Resulta que “El Planeta de los Simios” no estaba en lejanas galaxias sino que se había edificado sobre el fracaso de la civilización humana, mientras el símbolo de la libertad yacía roto en una playa. El progreso sucumbió ante la fuerza oscura. No paro de recordar estos días, mirando por la ventana de cristales o las que se abren a los medios y a las redes sociales, “La Máquina del tiempo” de Herbert George Wells. Concretamente ese mundo del año 802.701 al que llega en su viaje un científico del siglo XIX. La vida aparente son los Eloi que habitan la superficie, sanos, guapos y tontos, juegan y se aman todo el día. En el subterráneo están los triunfadores de las crisis perpetuas: los Morlocks. En las noches sin luna, salen de cacería. Su alimento son los Eloi, que saben han de esconderse muertos de miedo cuando sus vecinos tienen hambre y que de vez en cuando caerá inexorablemente alguno.

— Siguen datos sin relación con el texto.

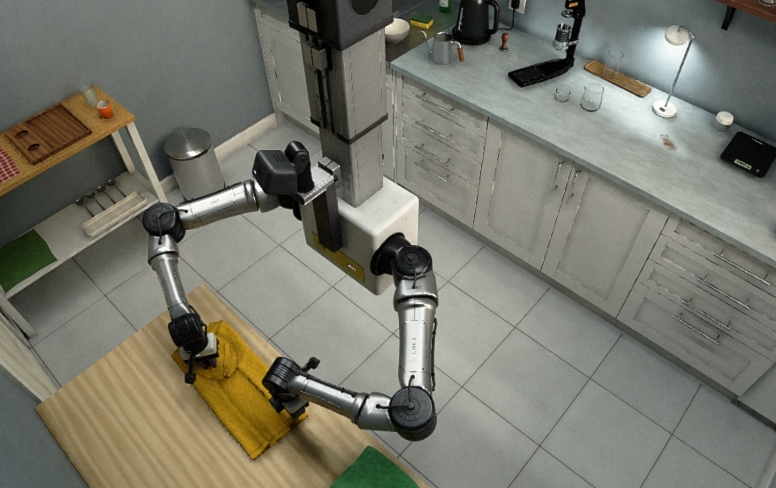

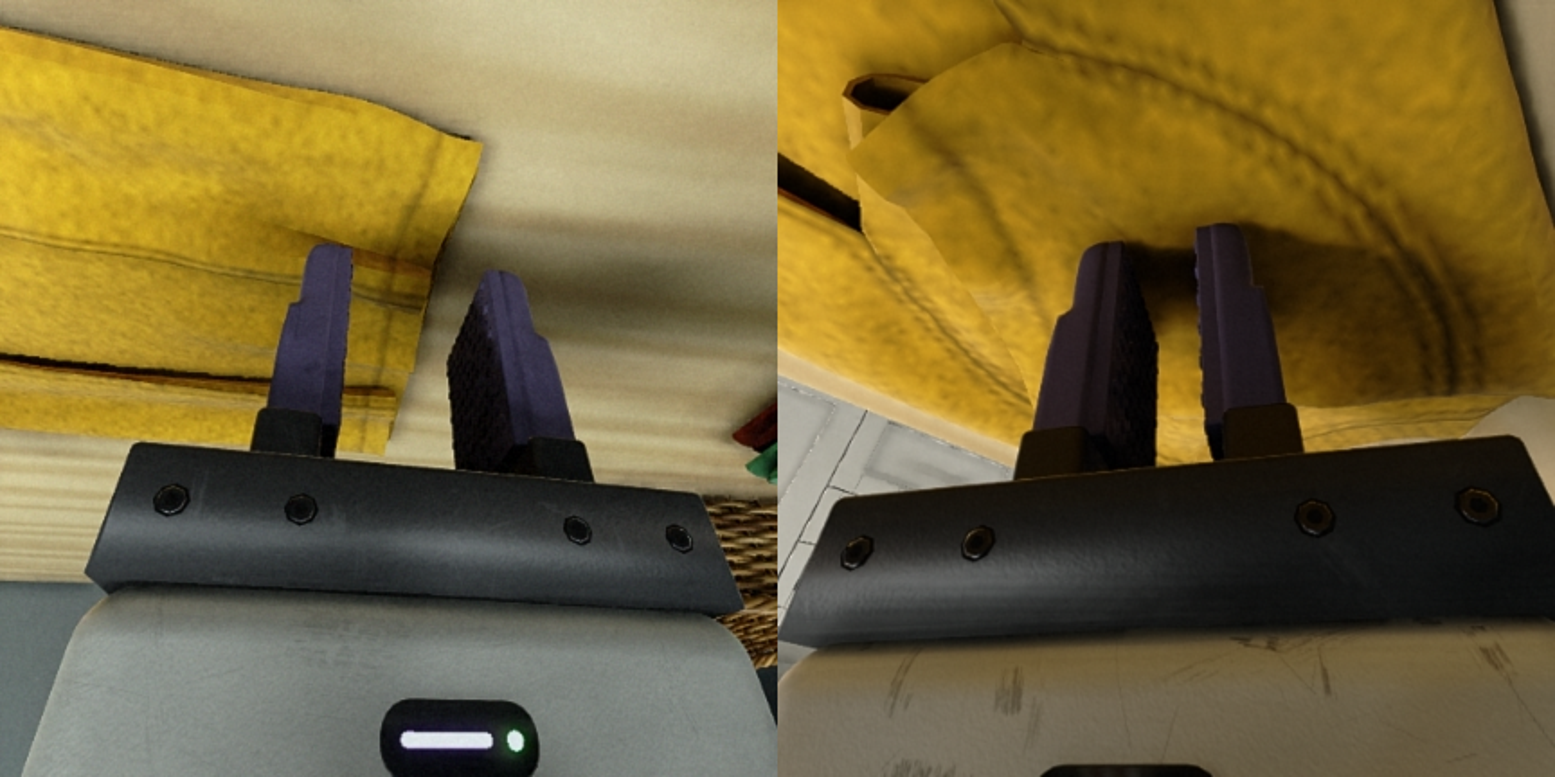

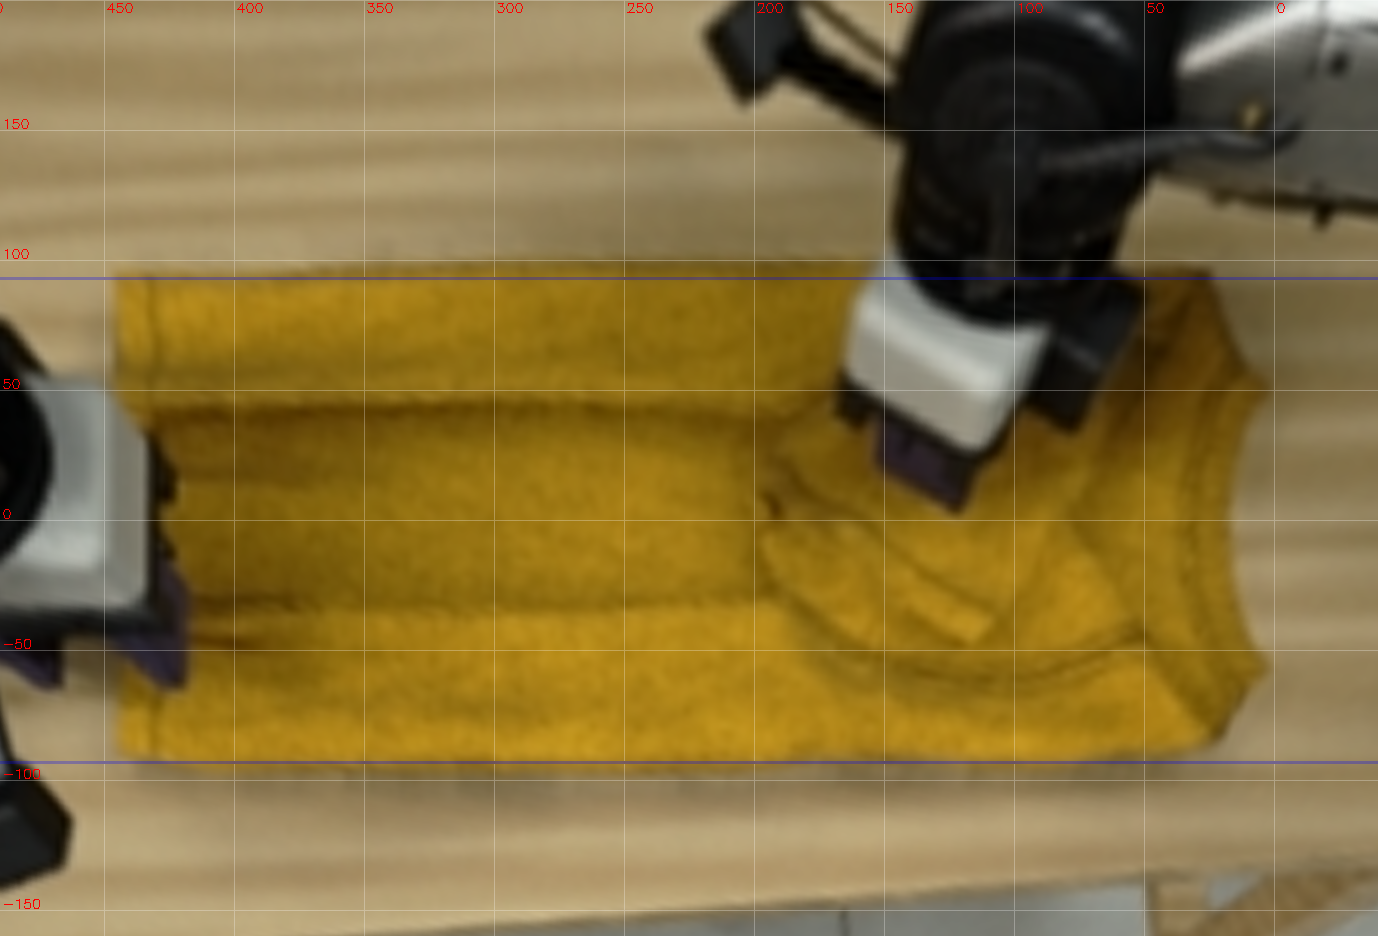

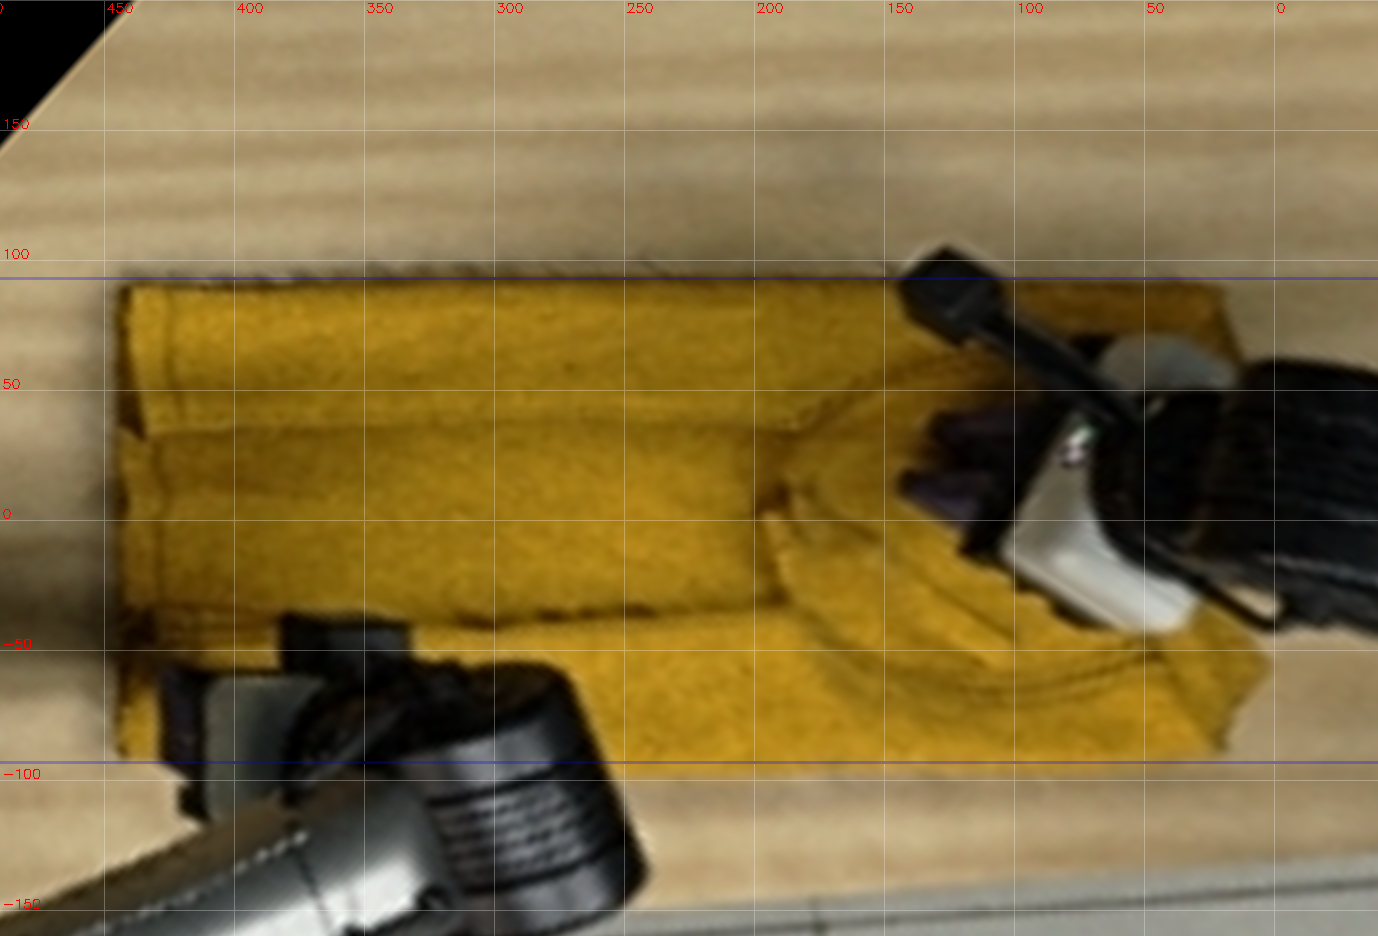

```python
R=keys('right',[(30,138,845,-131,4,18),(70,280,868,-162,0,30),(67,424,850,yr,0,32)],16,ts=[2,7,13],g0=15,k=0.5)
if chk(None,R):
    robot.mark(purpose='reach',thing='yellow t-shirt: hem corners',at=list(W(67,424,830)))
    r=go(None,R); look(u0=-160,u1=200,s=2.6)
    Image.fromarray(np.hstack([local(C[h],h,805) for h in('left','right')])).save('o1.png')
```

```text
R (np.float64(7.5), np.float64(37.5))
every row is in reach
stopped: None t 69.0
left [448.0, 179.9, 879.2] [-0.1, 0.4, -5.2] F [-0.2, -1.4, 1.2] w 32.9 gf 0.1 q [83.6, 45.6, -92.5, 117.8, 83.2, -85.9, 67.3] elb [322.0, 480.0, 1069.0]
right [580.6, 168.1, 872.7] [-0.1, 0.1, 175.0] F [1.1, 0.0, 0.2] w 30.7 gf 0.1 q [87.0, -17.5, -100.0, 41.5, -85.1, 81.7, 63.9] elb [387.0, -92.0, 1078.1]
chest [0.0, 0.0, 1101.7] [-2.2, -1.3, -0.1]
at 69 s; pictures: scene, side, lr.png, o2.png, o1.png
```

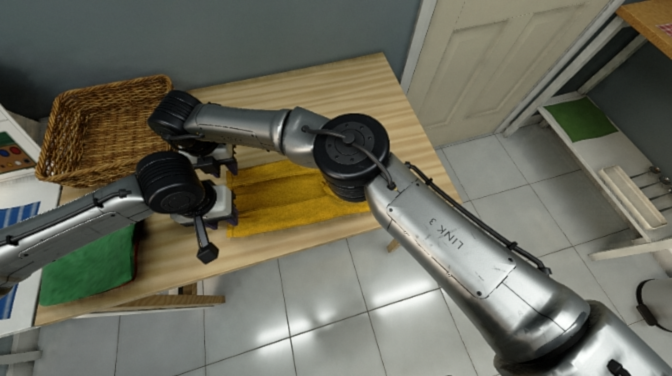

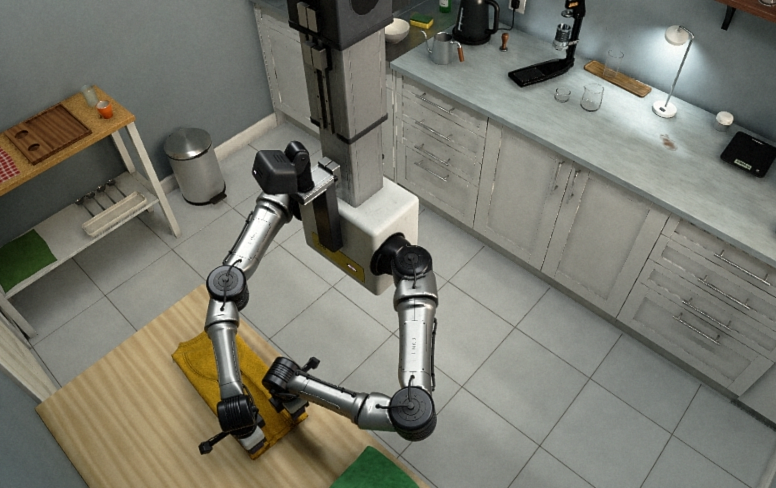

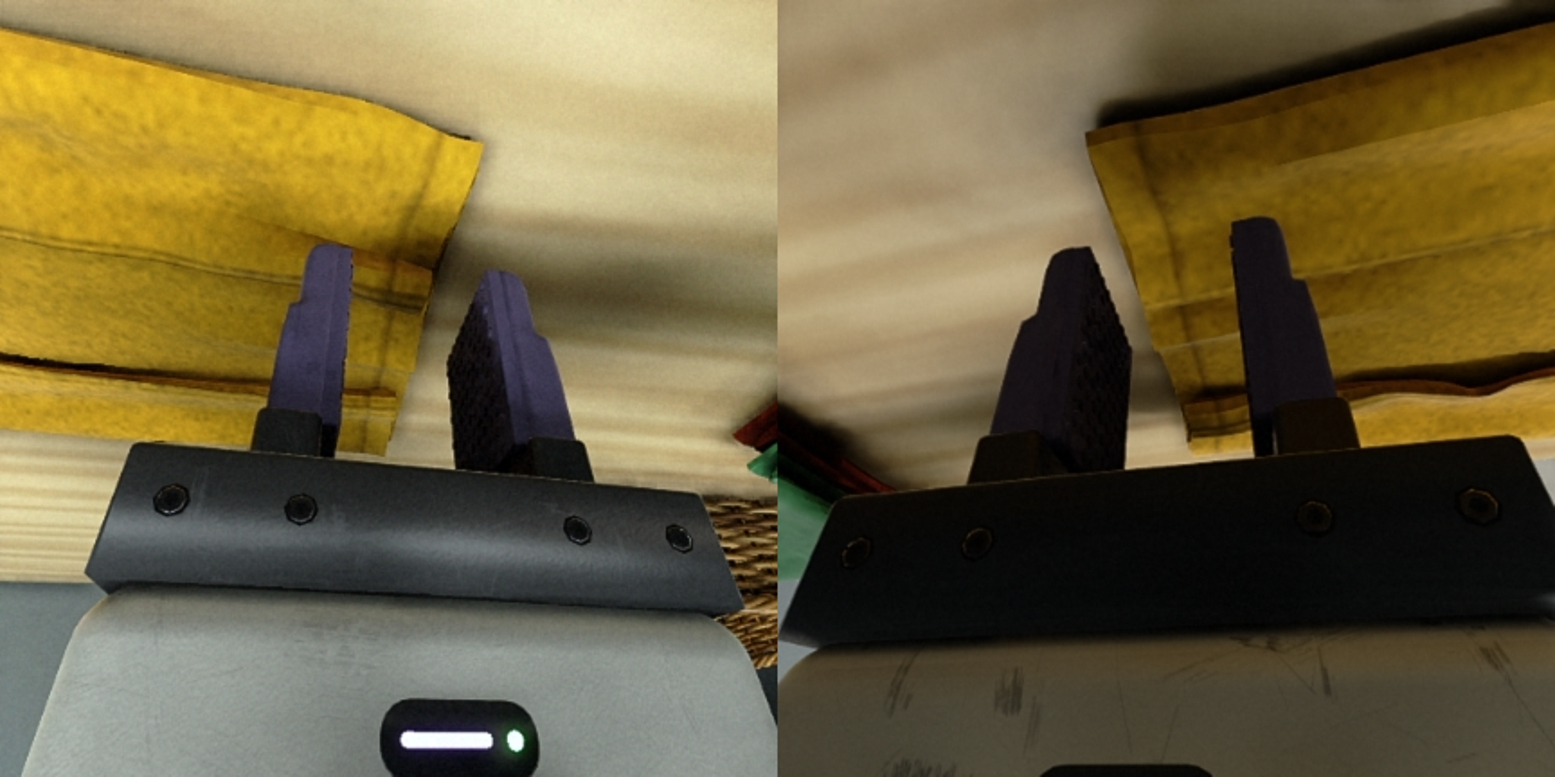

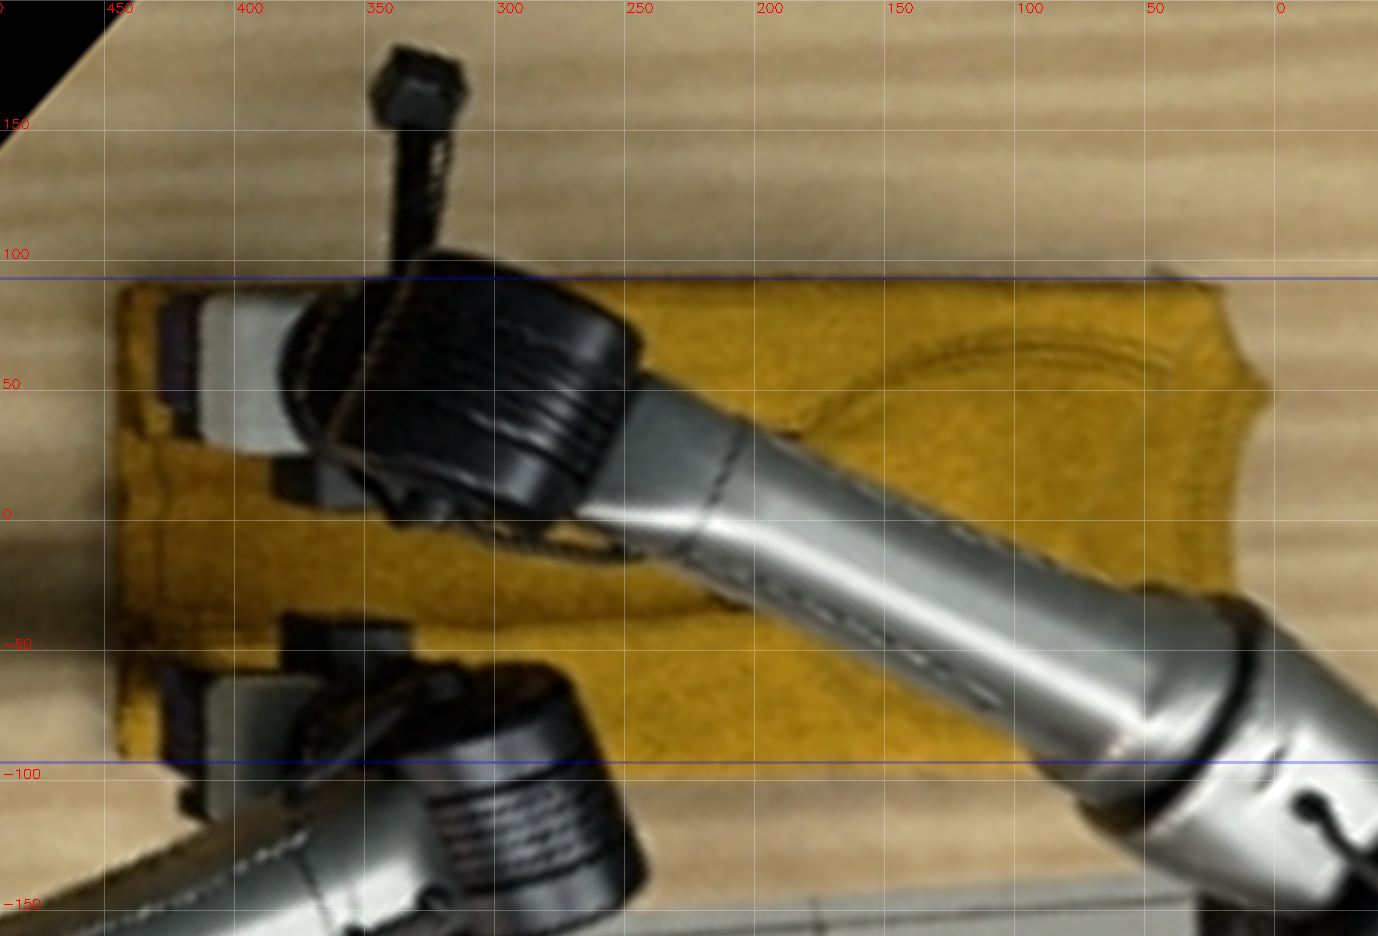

Nuestra civilización se encuentra en el camino errático, sin duda. Puede salir de esta devastadora crisis con propósito de enmienda, de construir un mundo respirable y vivible para todos o puede caer en el abismo que previó la literatura a través de los indicios.
No, no es buena noticia que los niños tengan miedo a salir a la calle por el coronavirus. El sector timorato de la sociedad ha hecho una eficaz labor de adoctrinamiento. A veces, en las madrigueras acechan otros peligros. La vida hay que vivirla eligiendo cada paso entre beneficios y riesgos. Una sociedad adulta lo sabe. Déjennos seguir construyendo el futuro dure lo que dure. Y no mirando el mundo solo desde constreñidas ventanas durante todas las horas del día.